愛ゆい耳をもつた胸だけ白い灰色の奴だ。
不安さうに搖られ乍ら體を女の脊中に赤ん坊のやうに寄せ掛けて
時々キーキーと啼いてゐる。
側ではし切り無しに電車が通る
深山の奧から一匹
仲間に別れて來た小猿は
ひもじいのか恐いのか眠りもしないで
寒い空氣の中で恐さうに眼を光らして居る。
二人の女猿曳は話し乍ら實にスタ/\歩いてゆく
地の上はすつかり暗くなつて
坂の向ふには建て込んだ都會の家々の間から
赤い廣告燈の上に
大きな滿月が浮び上るのに
息をつく隙も無く二人はセツセツと歩いてゆく
あたりの騷ぎにはまるで頓着無く
月の下では町の生活の呼聲が寄せては返へす波のやうに
恐ろしく聞える。
人を攫つてゆく狂氣した波だ。
その中で人間がわめいてゐる

心細い漂泊の猿よ
御前は俺のあとになり、先きになる
俺の考へてゐる内に御前は先になつてしまひ
俺が急ぐとあとになる。
今夜はどこで御前は一人で眠るのだ
どこまで行つても御前はその女主からはのがれられはしない。

筒袖をブラ/\させて懷手をして行く仲間も
胸に太鼓をぶらさげて御前をおんぶしてゆく人も見たところ貧しい、
淋しい、いゝ人らしい
御前は一人島流しになつたやうに不運だが
三人一緒に世渡りして行くのだ。
皆んな哀れな此世の道連れだ。
心細い夕暮の悲しさに小猿はキイ/\啼き
女は二人で今日のまうけの事でも話し乍ら
然し少しも調子をその爲めに弛めないで
いそいでゆく、實にいそいでゆく。
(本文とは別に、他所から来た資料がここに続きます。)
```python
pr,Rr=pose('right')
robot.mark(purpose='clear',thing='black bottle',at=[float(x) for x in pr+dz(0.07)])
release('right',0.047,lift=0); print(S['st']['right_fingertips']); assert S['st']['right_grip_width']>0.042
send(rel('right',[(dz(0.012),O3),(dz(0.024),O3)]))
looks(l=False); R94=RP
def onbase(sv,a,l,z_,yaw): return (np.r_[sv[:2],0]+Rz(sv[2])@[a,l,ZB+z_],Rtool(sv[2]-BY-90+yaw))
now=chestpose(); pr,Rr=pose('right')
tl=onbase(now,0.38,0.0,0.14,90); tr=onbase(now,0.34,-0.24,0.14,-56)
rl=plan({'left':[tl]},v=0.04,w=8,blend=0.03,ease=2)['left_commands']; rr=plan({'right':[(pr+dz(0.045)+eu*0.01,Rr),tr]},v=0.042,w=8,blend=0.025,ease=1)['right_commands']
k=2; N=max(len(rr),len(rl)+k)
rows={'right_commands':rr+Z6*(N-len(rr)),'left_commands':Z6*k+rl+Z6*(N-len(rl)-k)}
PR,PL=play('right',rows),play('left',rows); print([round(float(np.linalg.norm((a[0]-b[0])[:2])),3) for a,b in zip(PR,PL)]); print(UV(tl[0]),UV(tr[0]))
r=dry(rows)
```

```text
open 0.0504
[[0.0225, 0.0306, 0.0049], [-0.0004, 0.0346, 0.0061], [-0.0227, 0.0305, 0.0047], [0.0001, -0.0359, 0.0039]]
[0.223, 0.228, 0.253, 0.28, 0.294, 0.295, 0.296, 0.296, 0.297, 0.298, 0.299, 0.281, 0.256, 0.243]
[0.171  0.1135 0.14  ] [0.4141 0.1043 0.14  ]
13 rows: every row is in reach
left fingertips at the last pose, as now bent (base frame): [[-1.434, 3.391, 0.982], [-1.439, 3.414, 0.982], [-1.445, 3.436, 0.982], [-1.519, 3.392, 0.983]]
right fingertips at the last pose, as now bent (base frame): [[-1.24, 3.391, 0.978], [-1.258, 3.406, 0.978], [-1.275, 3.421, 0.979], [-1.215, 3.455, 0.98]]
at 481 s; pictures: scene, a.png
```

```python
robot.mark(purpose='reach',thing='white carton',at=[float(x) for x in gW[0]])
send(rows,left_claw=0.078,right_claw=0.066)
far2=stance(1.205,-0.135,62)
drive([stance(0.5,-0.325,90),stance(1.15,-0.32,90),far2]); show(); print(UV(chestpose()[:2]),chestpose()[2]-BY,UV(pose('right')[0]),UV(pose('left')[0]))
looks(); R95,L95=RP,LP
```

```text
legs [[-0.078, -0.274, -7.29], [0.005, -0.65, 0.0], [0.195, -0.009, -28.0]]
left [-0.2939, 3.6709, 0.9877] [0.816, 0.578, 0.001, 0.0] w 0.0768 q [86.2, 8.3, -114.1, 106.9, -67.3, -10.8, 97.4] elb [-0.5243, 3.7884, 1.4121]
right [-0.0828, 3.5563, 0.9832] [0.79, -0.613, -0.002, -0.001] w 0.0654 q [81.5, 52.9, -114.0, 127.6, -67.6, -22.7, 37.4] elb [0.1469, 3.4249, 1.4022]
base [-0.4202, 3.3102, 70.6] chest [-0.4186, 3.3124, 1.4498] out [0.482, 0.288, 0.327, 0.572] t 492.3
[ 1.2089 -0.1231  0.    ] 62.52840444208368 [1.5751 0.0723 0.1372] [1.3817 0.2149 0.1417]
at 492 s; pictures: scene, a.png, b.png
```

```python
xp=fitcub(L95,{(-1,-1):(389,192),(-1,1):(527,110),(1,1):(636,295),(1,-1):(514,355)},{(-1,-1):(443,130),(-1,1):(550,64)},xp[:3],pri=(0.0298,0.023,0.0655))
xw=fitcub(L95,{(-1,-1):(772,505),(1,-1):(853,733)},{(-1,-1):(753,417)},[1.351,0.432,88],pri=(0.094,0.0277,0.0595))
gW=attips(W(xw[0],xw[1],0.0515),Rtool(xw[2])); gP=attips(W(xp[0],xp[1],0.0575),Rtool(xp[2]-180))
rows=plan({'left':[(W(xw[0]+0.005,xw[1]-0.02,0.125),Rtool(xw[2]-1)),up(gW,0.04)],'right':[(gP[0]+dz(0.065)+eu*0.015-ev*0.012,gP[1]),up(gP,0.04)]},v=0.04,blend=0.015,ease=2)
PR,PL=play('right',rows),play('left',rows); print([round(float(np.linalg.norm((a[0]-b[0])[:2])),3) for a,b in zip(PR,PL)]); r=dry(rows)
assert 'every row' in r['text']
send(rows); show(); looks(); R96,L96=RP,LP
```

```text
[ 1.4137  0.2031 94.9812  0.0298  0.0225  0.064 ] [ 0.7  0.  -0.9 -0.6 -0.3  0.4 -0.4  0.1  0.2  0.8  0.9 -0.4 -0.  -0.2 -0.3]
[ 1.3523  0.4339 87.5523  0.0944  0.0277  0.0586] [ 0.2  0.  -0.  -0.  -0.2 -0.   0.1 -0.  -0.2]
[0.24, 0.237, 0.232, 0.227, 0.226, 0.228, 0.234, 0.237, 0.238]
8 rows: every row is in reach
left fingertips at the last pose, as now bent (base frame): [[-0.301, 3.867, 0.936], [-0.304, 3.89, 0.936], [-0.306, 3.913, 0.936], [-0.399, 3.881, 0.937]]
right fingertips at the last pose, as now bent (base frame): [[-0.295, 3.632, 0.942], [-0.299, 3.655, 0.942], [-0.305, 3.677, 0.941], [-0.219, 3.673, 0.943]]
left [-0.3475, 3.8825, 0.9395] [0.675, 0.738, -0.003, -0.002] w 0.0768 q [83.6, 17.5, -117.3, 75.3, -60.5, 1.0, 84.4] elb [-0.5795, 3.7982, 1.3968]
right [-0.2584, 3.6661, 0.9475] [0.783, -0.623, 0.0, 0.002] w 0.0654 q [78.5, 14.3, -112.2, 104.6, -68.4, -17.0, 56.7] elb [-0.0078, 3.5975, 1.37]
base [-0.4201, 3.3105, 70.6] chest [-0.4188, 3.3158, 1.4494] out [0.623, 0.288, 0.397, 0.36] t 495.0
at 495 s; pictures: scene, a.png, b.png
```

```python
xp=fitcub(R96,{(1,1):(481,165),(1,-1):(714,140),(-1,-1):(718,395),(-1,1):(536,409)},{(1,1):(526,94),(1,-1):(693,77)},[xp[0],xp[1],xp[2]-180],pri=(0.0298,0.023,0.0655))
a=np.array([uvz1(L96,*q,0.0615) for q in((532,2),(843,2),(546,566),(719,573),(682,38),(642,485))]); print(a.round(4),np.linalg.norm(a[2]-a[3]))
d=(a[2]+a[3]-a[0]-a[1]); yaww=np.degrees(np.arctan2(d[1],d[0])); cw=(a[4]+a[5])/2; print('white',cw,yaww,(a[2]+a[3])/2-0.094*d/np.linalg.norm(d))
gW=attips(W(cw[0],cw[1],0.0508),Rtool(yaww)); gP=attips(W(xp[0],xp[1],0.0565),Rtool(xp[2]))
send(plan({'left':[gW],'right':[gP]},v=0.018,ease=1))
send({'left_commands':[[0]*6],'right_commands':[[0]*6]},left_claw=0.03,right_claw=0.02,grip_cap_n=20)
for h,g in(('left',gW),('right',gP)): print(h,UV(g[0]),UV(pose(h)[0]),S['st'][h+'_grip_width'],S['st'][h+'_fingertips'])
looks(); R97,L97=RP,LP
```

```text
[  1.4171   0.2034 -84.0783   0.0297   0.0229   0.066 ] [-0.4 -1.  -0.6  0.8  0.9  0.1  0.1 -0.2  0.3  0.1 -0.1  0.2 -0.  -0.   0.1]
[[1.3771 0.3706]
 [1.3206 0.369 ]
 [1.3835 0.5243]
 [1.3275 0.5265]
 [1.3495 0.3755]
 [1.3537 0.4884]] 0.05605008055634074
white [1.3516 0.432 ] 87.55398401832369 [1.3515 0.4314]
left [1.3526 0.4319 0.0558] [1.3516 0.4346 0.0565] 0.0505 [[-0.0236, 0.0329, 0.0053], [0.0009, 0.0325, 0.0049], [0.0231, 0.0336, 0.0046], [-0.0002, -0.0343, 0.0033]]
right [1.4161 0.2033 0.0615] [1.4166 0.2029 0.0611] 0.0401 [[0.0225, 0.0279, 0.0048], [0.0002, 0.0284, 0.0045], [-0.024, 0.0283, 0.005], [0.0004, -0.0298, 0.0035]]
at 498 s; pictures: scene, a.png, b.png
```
どこか場末の宿へ
[#地から1字上げ](一九一七、一二、二八日)

  冬の日の入り

今日は慘しい冬の日の入り
立止つて祈る人も無い破鐘が鳴る
人々は薄れて行く寒い光の中で
歩みをとゞめ無い。
皆んな孤獨で、男も女も急がしく追はれて行く
大膽な世渡りの光景だ。

  電車の隅で

電車の隅で
本を讀んで居た
未だ暮れ無い光の中に
燈が柔くついた
長い夜の來る知らせを齎らして
走るやうに柔い光が自分の心を照らした
氣がつけば電車の中は混雜して走つてゐる。
初めて見る人計り立つたり、坐つたり、一杯だ
窓の外を見れば未だ日はくれない
日は落ちようとして苦悶してゐる
荒い冬の日の中に
見知らない人々が住む屋根が
恐ろしい色をして建て竝んでゐる。
苦るしい孤獨が
自分を再び夢の中へとり戻す
病氣の快復の希望を認めたやうに
柔い燈の下にてらされて自分は夢見る。